A woman who rammed an SUV into the side of an Edmonton fast-food restaurant and critically injured her mother won’t serve any time in prison.
Donna Elder, 62, was charged with attempted murder, aggravated assault and dangerous driving causing bodily harm. She was accused of trying to kill her then 85-year-old mother, Katherine Triplett, outside a Kentucky Fried Chicken outlet in July 2018.
Triplett died nearly nine months later, but the charges were not upgraded.
Court of Queen’s Bench Justice Brian Burrows found Elder, a former teacher and nun, not guilty of attempted murder and not criminally responsible because of a mental disorder on the two other charges.
“My reason for so concluding is that Ms. Elder’s conduct was so fundamentally bizarre,” Burrows said Tuesday in his judgment.
“Even if she and her mother had argued, which the evidence does not establish, for Ms. Elder to drive her car into her mother, through the wall and window of the KFC building which she had just exited and which she knew had several other people in it, and to thereby endanger several lives including her own … is an exceedingly disproportionate reaction.”
An agreed statement of facts submitted to the court says Elder and her mother went to the KFC to order takeout food. Triplett then waited outside for her daughter to get the vehicle.
It says Elder got into her Toyota RAV4 and drove it straight toward Triplett and struck her, knocking her through the window and into the restaurant. Elder then put the vehicle into reverse and drove a second time into the restaurant, pinning Triplett against the broken furniture, says the statement.
Bystanders were quoted in the statement as hearing Triplett say, “I don’t know why my daughter Donna would try to kill me.”
Triplett was taken to hospital, where the statement says she later had to have her left leg amputated below the knee and saw her poor respiratory health deteriorate.
Elder testified in court that she had heard a friendly male voice and other female voices when she got into her vehicle. She said the male voice told her “the pepper-haired woman was going to hurt my mother.”

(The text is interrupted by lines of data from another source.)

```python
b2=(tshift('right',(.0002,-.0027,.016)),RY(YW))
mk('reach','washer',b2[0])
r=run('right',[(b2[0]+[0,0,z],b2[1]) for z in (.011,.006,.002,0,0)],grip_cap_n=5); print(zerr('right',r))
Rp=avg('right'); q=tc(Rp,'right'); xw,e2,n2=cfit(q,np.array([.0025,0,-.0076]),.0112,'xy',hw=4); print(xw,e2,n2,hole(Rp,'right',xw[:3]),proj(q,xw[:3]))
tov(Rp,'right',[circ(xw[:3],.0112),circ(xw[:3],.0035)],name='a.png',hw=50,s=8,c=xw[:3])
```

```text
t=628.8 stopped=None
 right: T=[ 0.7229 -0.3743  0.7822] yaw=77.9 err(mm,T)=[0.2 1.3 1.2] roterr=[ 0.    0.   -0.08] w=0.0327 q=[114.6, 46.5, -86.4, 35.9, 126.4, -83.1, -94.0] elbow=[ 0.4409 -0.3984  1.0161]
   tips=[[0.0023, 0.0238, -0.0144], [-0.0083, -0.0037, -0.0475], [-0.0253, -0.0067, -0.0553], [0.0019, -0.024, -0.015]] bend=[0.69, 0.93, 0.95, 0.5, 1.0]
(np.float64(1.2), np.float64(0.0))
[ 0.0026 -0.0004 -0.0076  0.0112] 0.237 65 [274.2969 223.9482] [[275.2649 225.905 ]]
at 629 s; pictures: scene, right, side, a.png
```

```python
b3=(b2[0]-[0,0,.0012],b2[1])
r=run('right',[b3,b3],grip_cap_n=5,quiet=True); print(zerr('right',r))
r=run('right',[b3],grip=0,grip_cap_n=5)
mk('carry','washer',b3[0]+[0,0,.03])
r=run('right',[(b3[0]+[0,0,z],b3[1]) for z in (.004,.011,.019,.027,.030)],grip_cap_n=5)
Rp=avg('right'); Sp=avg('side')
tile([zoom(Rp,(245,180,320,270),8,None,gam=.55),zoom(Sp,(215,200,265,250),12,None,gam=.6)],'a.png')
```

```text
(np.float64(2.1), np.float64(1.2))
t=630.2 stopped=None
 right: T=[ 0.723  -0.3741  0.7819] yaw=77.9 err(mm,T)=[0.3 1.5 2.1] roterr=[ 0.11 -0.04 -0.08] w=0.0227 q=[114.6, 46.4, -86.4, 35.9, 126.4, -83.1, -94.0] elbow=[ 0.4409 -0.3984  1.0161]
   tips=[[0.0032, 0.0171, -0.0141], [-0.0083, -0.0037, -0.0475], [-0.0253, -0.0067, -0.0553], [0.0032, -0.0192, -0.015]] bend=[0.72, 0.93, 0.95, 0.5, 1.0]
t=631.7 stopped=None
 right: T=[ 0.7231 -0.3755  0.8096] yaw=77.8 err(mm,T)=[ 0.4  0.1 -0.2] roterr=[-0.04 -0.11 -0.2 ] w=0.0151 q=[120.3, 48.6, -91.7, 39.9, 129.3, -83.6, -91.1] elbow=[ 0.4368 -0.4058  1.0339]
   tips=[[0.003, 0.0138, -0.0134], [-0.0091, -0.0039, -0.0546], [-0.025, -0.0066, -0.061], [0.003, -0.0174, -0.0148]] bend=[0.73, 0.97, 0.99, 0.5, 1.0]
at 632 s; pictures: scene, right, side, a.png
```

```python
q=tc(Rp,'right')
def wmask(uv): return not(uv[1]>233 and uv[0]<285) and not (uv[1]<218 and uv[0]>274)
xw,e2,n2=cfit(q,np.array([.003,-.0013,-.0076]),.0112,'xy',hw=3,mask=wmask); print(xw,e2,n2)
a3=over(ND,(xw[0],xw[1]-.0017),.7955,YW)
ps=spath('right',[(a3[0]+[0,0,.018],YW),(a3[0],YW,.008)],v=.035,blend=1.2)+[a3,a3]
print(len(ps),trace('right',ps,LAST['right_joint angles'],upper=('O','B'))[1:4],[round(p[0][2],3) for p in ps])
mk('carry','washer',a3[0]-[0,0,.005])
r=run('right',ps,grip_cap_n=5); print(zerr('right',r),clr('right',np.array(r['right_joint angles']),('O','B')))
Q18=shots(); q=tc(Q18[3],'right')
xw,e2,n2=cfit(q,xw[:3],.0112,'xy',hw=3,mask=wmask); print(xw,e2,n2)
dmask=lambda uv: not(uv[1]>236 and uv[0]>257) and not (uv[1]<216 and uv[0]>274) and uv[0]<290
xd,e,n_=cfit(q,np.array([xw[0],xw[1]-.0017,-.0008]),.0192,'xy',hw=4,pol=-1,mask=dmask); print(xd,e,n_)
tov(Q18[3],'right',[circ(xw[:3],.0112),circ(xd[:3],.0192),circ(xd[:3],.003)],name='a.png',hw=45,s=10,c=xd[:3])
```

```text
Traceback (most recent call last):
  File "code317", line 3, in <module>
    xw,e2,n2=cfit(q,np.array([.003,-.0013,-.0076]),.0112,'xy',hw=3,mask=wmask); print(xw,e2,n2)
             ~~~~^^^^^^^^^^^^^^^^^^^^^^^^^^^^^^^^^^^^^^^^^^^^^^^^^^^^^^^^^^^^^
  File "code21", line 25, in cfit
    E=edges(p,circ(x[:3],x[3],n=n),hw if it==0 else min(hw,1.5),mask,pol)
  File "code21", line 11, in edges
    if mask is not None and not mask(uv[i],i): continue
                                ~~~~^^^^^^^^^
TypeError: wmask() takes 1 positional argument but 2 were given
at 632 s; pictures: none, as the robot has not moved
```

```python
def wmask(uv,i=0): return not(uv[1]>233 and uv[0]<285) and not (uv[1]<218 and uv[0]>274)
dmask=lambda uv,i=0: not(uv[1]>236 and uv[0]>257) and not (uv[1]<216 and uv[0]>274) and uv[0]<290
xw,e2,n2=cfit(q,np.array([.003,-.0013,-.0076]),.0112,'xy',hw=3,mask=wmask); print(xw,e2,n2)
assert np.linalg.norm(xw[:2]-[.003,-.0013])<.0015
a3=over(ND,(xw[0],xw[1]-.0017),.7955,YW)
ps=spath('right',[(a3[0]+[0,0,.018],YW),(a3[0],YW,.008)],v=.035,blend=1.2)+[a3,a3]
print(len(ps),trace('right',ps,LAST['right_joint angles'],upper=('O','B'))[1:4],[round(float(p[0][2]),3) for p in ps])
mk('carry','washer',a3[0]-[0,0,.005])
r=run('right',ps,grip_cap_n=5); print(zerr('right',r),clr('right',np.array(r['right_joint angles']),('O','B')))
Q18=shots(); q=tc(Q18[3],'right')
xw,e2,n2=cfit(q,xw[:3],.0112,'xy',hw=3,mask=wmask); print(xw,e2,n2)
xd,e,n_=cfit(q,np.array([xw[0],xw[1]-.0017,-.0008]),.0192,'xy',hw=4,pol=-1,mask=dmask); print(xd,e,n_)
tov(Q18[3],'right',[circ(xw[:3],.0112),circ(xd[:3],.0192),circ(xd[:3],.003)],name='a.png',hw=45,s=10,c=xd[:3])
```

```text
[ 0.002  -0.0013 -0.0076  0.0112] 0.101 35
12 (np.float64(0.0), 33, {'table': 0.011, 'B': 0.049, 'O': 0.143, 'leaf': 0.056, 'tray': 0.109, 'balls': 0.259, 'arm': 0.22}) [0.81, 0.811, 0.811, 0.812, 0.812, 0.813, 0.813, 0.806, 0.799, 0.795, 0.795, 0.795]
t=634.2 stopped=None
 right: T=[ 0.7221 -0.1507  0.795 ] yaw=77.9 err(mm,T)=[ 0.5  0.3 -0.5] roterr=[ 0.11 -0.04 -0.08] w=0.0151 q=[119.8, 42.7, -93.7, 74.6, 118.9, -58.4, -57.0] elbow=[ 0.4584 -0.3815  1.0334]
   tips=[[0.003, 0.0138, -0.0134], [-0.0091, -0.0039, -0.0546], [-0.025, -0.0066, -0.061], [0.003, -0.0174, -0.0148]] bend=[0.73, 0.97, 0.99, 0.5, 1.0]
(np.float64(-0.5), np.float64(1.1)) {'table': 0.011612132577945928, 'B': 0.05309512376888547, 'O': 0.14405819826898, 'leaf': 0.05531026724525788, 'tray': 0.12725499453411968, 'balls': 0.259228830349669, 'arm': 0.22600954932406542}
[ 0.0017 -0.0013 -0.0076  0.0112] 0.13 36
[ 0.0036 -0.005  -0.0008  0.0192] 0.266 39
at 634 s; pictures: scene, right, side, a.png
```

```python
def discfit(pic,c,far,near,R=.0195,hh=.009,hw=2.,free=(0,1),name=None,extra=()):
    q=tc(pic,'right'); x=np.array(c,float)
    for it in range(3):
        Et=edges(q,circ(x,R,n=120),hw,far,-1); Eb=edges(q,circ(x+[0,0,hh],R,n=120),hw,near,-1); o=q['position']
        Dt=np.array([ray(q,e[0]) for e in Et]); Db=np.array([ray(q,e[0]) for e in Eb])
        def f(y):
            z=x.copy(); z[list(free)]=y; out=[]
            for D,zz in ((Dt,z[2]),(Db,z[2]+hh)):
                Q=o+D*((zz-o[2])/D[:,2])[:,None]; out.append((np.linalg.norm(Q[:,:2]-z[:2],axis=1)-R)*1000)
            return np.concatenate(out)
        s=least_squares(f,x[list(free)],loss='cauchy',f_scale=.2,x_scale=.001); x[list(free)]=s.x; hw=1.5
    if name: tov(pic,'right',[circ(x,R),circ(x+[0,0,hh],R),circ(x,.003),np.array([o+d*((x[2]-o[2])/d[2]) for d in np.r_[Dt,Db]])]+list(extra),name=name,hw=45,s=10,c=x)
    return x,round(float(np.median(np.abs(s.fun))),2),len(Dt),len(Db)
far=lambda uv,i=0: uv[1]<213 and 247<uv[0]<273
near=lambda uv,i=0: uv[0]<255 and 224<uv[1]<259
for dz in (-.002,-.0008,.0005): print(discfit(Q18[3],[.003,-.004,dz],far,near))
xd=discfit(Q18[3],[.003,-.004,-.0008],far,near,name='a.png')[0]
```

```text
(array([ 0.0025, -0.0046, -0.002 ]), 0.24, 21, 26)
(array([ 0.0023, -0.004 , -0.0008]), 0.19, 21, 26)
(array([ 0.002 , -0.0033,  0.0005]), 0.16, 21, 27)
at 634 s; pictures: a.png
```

She said she drove into the store to stop the pepper-haired woman, but did not remember driving into it twice.
“In cross-examination she testified that she was not trying to kill the pepper-haired woman with her car in order to protect her mother,” said the judgment. “She testified that she was certainly not trying to hurt her mother.
“She testified that she did not know how driving her car into the side of the KFC would protect her mother.”
Burrows noted that several different mental health experts testified at the trial, but they disagreed on whether Elder appreciated her actions at the time of the event and her overall diagnosis.
He ultimately accepted one expert report, which concluded Elder likely suffered a hallucination, as well as Elder’s testimony during the trial.
“Her conduct here is so far off reasonable conduct for anyone, and so very far off conduct for Ms. Elder herself, that in my view, it is likely that at the relevant moment her mind failed her — she did not process the nature and quality of her actions or their wrongfulness,” concluded Burrows.
His decision will now go to the Alberta Review Board, which is an independent tribunal established under the Criminal Code of Canada to make and review dispositions in such cases.